Жили они на третьем этаже, в маленькой комнатушке с большим шкафом, в котором бабушка перед пасхой хранила мацу. Рядом стояла кровать и было окно, выходившее в соседний двор. И еще там были швейная машина «Зингер» и стол, на котором дедушка Янкель отглаживал своё шитьё: он был портной.
Дед размахивал большим угольным утюгом, из которого вылетали искры, набирал в рот воду и брызгал на материю, но иногда ошибался и попадал в нас, стоящих рядом, вызывая визг и смех. Мы любили смотреть, как он перешивает вещи старших внуков на младших.
Дедушка Янкель был очень добрым, мы никогда не слышали от него громкого слова. Работая, он напевал: «от азой нейт а шнайдер»... Мы не знали языка идиш, на нём редко говорили родители — только когда не хотели, чтобы мы поняли, о чём разговор. Но вот, песня запала в память.

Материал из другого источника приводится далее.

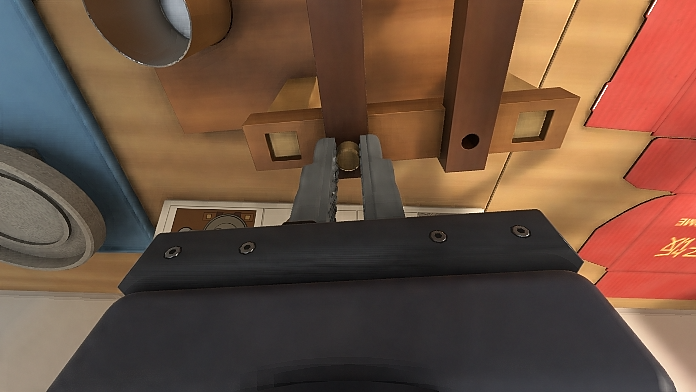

Когда бабушка выходила на кухню, дед подмигивал нам, и говорил шепотом: «Быстро!». Мы вскакивали в шкаф и, стараясь не хрустеть, лакомились мацой. Возвратившись, она спрашивала: «Янкель, где дети»? «Я знаю? Может они пошли поиграть», — отвечал он. «А в нашем шкафу снова завелись мыши», — вздыхала бабушка, будто не понимая, кто там хрустит.

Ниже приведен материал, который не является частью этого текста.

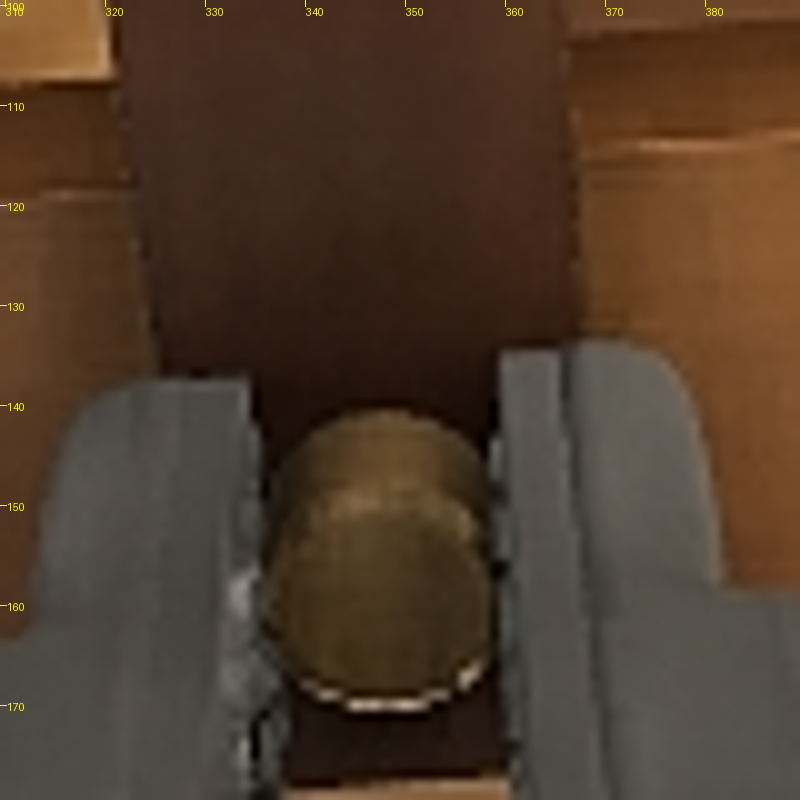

Дорогие мои дедушка Янкель и бабушка Белла! Я сам уже прадед, но остался вашим любящим внуком, благословенна будь память о вас!
Когда собиралась семья за общим столом, никто не хотел садиться рядом с бабой Беллой. Наша дорогая бабушка имела обыкновение досолить немного суп. Она набирала жменю соли, немного бросала в свою тарелку, а остальное — в тарелку сидящего рядом, под его возмущенные возгласы и хохот остальных.
Когда старики приходили на Греческую, 24, где мы жили на четвертом этаже, я и сестра сбегали вниз и помогали им подняться по лестнице. Бабушка всегда что-то приносила. Говорила маме: это Меир прислал, а это от Иосифа (они были мамиными братьями). Проверив содержимое нашего кухонного шкафчика, вынимала, как ей казалось, излишки, приговаривая: «Тебе столько не нужно. Это пойдёт Меиру, это Иосифу». Таким путём баба Белла производила перераспределение между своими детьми.
Семья у Якова с Беллой была дружной. Старшая дочь Ева с семьёй жила в Звенигороде. Борис с семьёй — в Днепропетровске. Самый младший, «мезинкер» Пиня жил и работал в Одесской области, в еврейском колхозе — директором школы. Его любили все: школьники, их родители, учителя, колхозники и даже начальство. Помимо своей работы, он писал статьи и рассказы на языке идиш, печатался в еврейской прессе, тогда она еще существовала. Его уважала и любила одесская пишущая братия.
Свадьбу Пини устраивали в колхозе, всем колхозом. И вместе с родственниками на эту свадьбу отправились в село его друзья и знакомые. Ехать нужно было поездом до полустанка, где стоянка была две минуты, а оттуда до места на подводах. Компания в вагоне собралась весёлая, шумная. Перекликались между собой, шутили, смеялись...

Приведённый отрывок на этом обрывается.